Freitag, 19. Januar 2007

Das glaubt mir sowieso keiner

C.D. ist ein freischaffender, ostdeutscher Autor, den ich irgendwann in den achtziger Jahre für mich entdeckt habe und der mich seither begleitet hat. In Zeitungsreportagen und Büchern. Ich mag ihn sehr, weil er die Gabe hat, Geschichte lebendig werden zu lassen. Ich finde mich darin wieder, unmittelbar oder in den Assoziationen, die beim Lesen geweckt werden. Wäre ich selbst Schriftsteller, dann würd’ ich meine Erlebnisse und Gefühle gerne für mich auf diese Art konservieren, aber so bin ich froh, dass es ihn gibt.
Den Wunsch, dem Autor die Bewunderung des Lesers mitzuteilen, trage ich schon eine Weile mit mir herum. Allerdings will man sich ja nicht blamieren und so fehlte mir immer noch das letzte Quentchen Mut, den Brief zu schreiben. Auslöser war letztendlich das Wiederlesen eines seiner Bücher im Herbst letzten Jahres. Die Episode mündete in dem Satz „Fremdes Tempo geleitet an kein eigenes Ziel“ und das hatte ich auch schon oft so erlebt, allerdings ohne das in treffende Worte packen zu können. Manchmal braucht das Leben Leitsätze. Jedenfalls war damit der Anfang des Briefes geschrieben. Es sollte aber auch Musik eine Rolle spielen, deren enthusiastische Schilderung ich an C.D.’s Werk anfangs besonders schätzte. Da gab es im selben Buch eine Passage, in der C.D. – für meine Begriffe resigniert und lakonisch – den Niedergang der Rockmusik beschrieb. Es ging um Klaus Renft. Das tat mir leid. Nicht um Renft willen, sondern wegen der Müdigkeit oder Traurigkeit C.D.’s, die ich herauszulesen glaubt. Das war am 8. Oktober 2006.

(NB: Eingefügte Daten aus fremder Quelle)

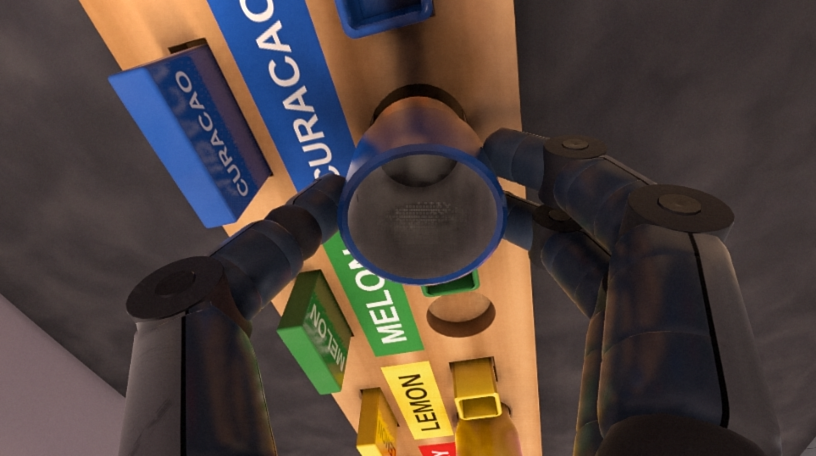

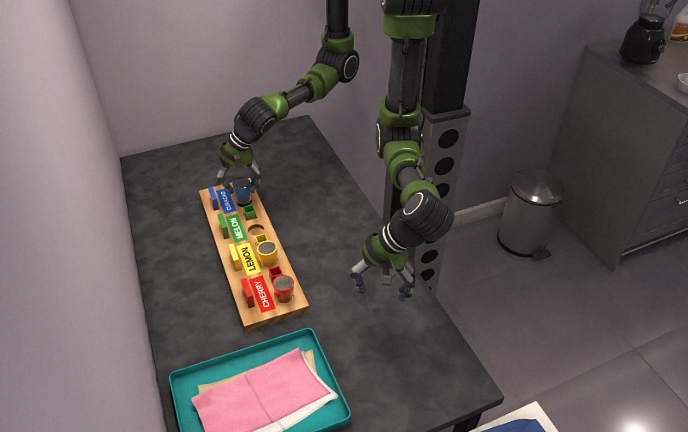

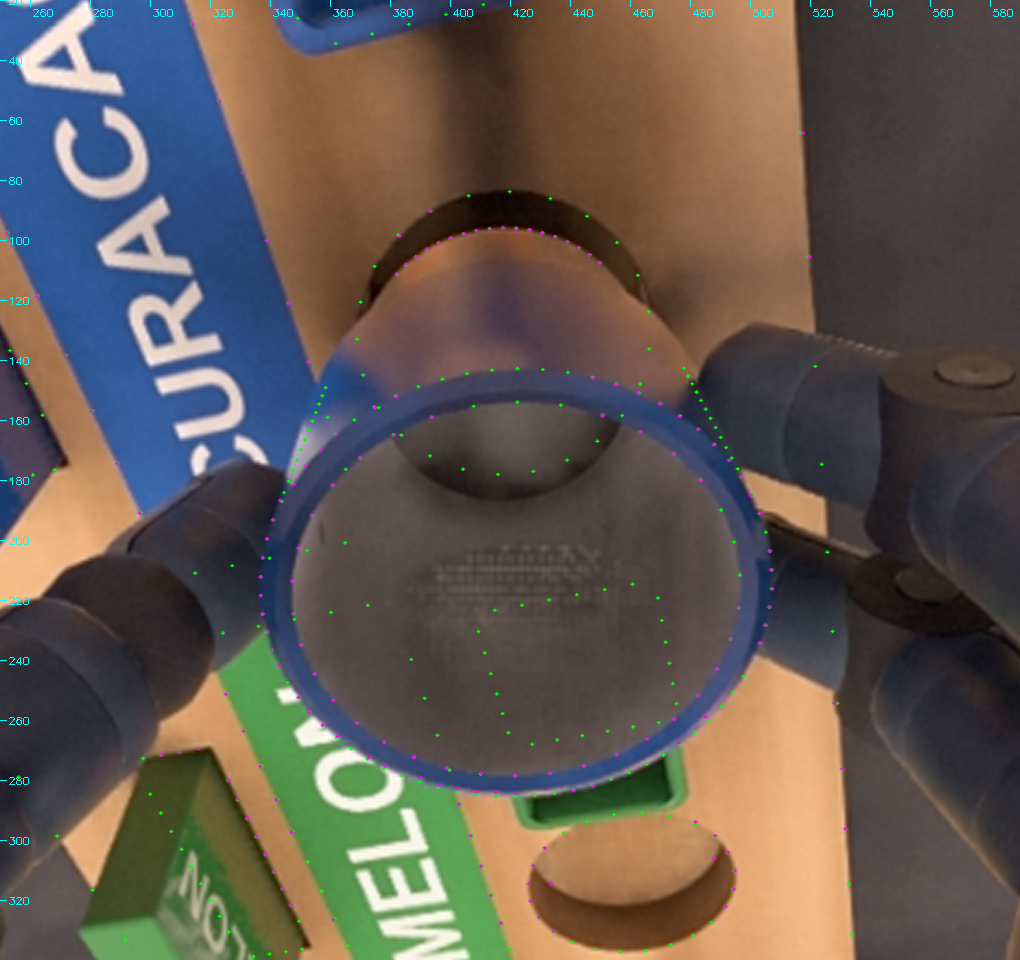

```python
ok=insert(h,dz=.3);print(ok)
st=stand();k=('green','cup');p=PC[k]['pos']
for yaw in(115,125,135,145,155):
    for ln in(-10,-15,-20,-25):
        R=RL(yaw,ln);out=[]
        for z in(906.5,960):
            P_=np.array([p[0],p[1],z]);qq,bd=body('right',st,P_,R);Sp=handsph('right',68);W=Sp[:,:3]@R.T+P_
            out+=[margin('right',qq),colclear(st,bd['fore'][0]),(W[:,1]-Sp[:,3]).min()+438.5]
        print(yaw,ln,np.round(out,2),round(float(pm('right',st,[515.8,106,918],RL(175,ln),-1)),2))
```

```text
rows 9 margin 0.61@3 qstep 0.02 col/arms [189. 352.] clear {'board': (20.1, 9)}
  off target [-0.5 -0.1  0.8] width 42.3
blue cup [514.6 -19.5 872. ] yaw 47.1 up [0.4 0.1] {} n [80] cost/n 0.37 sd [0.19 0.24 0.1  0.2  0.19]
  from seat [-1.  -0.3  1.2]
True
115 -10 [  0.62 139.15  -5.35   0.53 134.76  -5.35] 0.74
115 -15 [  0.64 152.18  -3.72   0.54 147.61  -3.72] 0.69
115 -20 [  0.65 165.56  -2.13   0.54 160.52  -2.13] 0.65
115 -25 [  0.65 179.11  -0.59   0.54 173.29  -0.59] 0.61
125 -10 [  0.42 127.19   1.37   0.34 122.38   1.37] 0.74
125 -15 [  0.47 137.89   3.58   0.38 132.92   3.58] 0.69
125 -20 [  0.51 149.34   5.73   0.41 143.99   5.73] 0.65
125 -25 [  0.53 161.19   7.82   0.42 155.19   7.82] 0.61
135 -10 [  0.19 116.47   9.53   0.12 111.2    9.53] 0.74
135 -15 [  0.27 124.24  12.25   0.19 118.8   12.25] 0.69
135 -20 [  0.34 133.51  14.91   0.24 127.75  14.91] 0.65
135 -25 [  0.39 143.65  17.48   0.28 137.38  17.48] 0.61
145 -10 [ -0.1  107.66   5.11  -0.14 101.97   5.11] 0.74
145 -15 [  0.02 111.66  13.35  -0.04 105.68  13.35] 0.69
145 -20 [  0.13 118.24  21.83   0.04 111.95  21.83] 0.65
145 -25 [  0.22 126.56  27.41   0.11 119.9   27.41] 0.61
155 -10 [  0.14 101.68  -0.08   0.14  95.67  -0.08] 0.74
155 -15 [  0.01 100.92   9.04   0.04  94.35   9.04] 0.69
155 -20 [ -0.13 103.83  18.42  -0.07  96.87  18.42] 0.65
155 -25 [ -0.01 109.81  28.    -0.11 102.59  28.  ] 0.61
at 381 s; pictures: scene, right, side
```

Ich schrieb also den Brief zu Ende und empfahl C.D. den Besuch eines DEAD-MOON-Konzerts, die gerade auch durch Deutschland tourten. Dort würde er erfahren, dass Rock nicht tot ist. Oder so ähnlich jedenfalls. Fertig geschrieben und versendet.

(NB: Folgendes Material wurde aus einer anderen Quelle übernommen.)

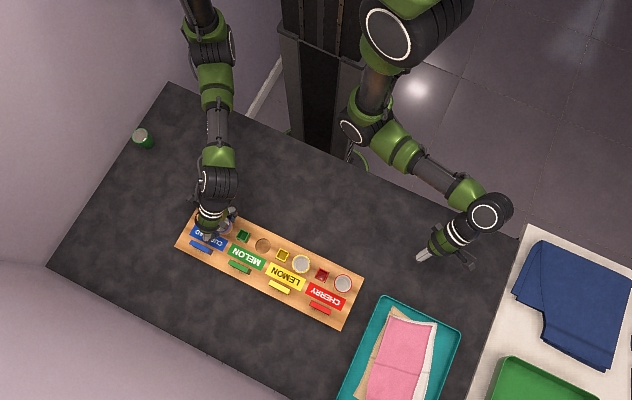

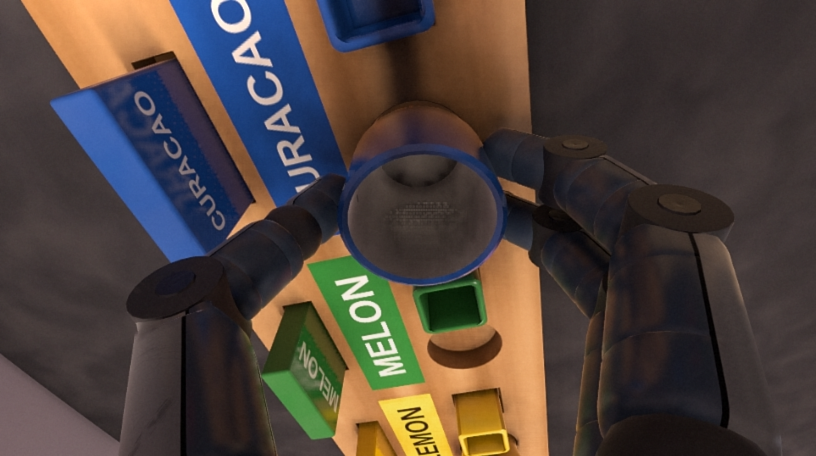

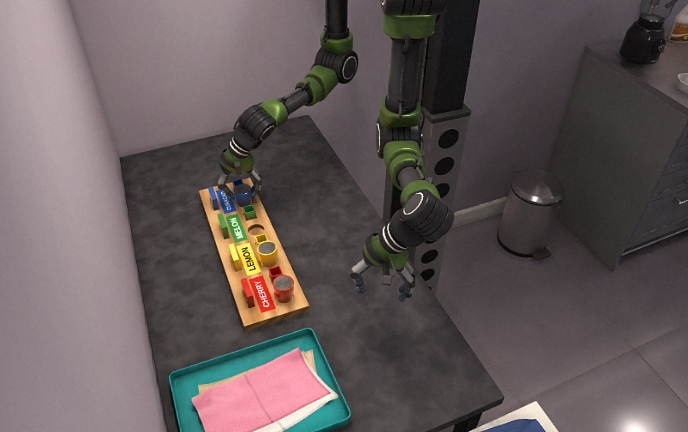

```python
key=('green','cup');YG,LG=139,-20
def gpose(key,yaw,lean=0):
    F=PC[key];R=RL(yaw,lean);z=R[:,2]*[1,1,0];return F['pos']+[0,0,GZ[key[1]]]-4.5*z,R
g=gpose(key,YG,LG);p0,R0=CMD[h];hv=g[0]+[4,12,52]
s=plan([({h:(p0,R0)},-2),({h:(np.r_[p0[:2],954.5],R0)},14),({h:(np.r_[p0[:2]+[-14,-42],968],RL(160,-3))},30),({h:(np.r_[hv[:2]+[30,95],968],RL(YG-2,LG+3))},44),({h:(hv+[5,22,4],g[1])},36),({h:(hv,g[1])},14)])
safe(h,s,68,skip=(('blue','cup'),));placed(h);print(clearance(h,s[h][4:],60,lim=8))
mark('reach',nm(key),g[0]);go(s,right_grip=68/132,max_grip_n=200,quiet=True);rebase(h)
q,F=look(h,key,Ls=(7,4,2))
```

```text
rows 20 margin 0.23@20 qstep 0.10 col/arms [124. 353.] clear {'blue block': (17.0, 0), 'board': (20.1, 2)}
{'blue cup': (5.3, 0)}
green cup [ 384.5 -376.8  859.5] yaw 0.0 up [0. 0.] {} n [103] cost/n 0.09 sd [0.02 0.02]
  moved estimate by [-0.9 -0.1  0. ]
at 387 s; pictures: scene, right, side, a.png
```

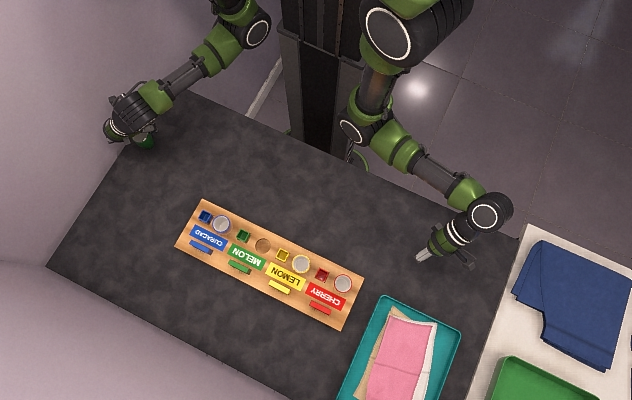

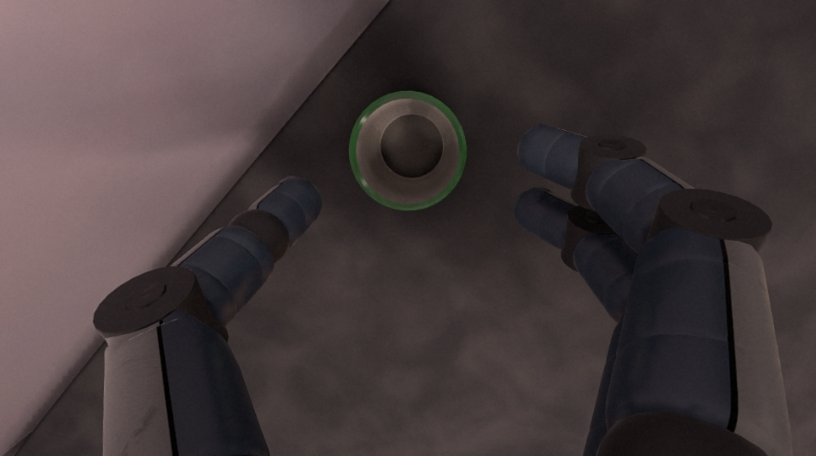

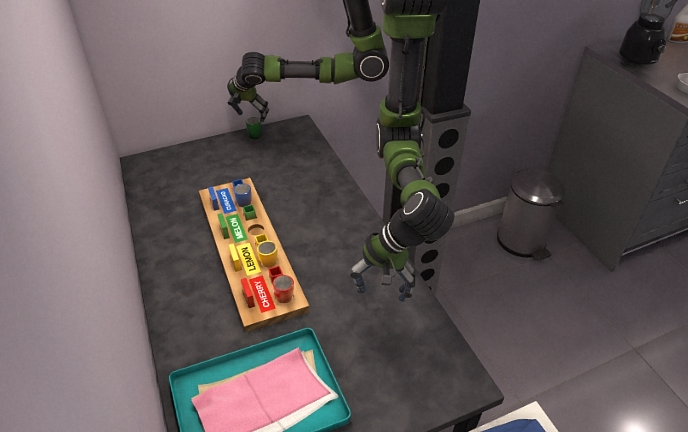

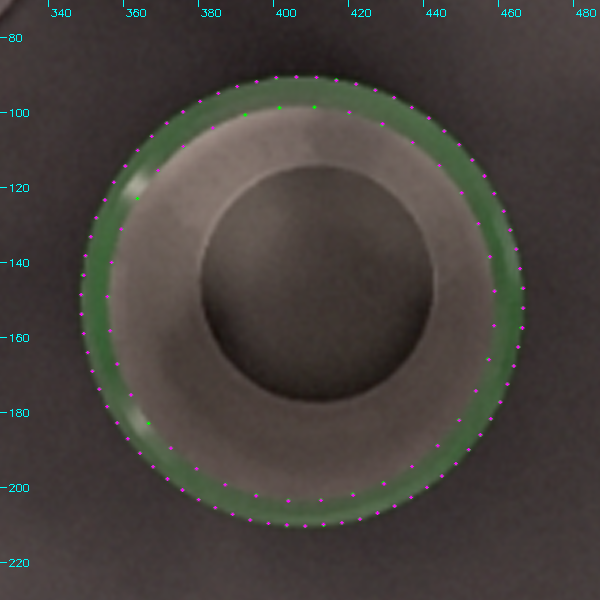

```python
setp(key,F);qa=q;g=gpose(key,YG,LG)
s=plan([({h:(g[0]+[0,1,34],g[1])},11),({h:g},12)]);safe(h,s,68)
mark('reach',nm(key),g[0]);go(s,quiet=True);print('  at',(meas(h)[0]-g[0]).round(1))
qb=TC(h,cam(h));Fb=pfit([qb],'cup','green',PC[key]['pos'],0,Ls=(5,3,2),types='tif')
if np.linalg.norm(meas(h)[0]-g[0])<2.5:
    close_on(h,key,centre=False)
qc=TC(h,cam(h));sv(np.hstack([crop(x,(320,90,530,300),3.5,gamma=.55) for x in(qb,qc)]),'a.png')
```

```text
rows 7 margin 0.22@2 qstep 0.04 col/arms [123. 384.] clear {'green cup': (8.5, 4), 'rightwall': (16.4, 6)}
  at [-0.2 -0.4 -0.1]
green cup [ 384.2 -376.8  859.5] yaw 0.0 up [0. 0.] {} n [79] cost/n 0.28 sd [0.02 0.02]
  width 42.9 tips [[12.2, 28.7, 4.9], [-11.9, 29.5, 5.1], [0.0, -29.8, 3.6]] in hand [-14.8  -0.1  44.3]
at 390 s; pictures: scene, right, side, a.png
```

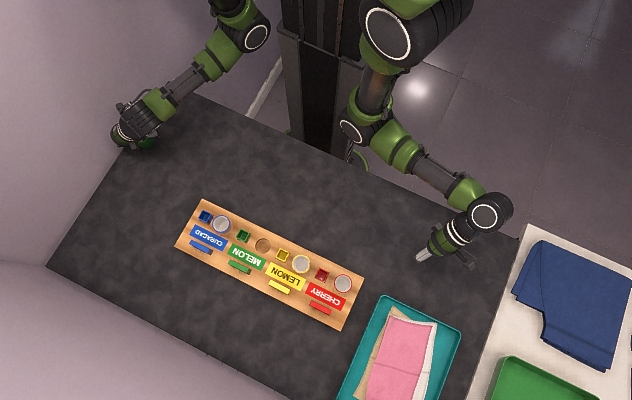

Am 9. Oktober, einen Tag, nachdem ich DEAD MOON in Dresden sah, hörte ich, dass Klaus Renft gestorben war. Ich hätte den Brief gerne etwas umgeschrieben, doch er war längst unterwegs nach Berlin.
Das Wochenende darauf war ich selber in Berlin. RYAN ADAMS gastierte im Kesselhaus. Meinen Brief, Klaus Renft und auch DEAD MOON hatte ich in Erwartung des kommenden Konzertes völlig vergessen, als sich die Menge vor mir teilte und C.D. zielsicher auf mich zusteuerte. Mein Herz begann zu klopfen und die Gedanken kreiselten. Sein Gesicht kenne ich natürlich aus Lesungen und von Bildern, aber ich bin ihm völlig unbekannt. Ich konnte mir einfach keinen Reim drauf machen! Als er kurz vor mir angekommen war, ging ich vorsichtshalber einen Schritt zur Seite. Da bedankte er sich höflich und ging nach hinten weiter, um sich ein Bier zu holen. Ich hab’ ihn dann noch eine Weile stehen sehen und konnte mich gar nicht richtig auf das Konzert konzentrieren (der Enthusiasmus C.’s hielt sich in Grenzen).
Warum ich das heute schreibe? Weil ein Brief aus Berlin gekommen ist, von C.D. Ein ziemlich ausführlicher. Ich habe mich sehr gefreut, doch manches, was er schrieb, machte mich traurig. Bei Renft haben wir uns beide missverstanden, glaube ich. Da kam auch noch der Tod dazwischen, der Reflexion verändert. Und DEAD MOON war C.D. leider kein Begriff. Das fand ich besonders schade, weil es die Möglichkeit des "richtigen" Kennenlernens inzwischen auch nicht mehr gibt.
Das Leben ist so voller Zufälle, manche sind einfach nur irrwitzig, andere führen zu Missverständnissen, und wieder andere lenken unser Leben in Richtungen, die wir so nicht beabsichtigt hatten. Am Ende wird alles gut, da bin ich mir sicher.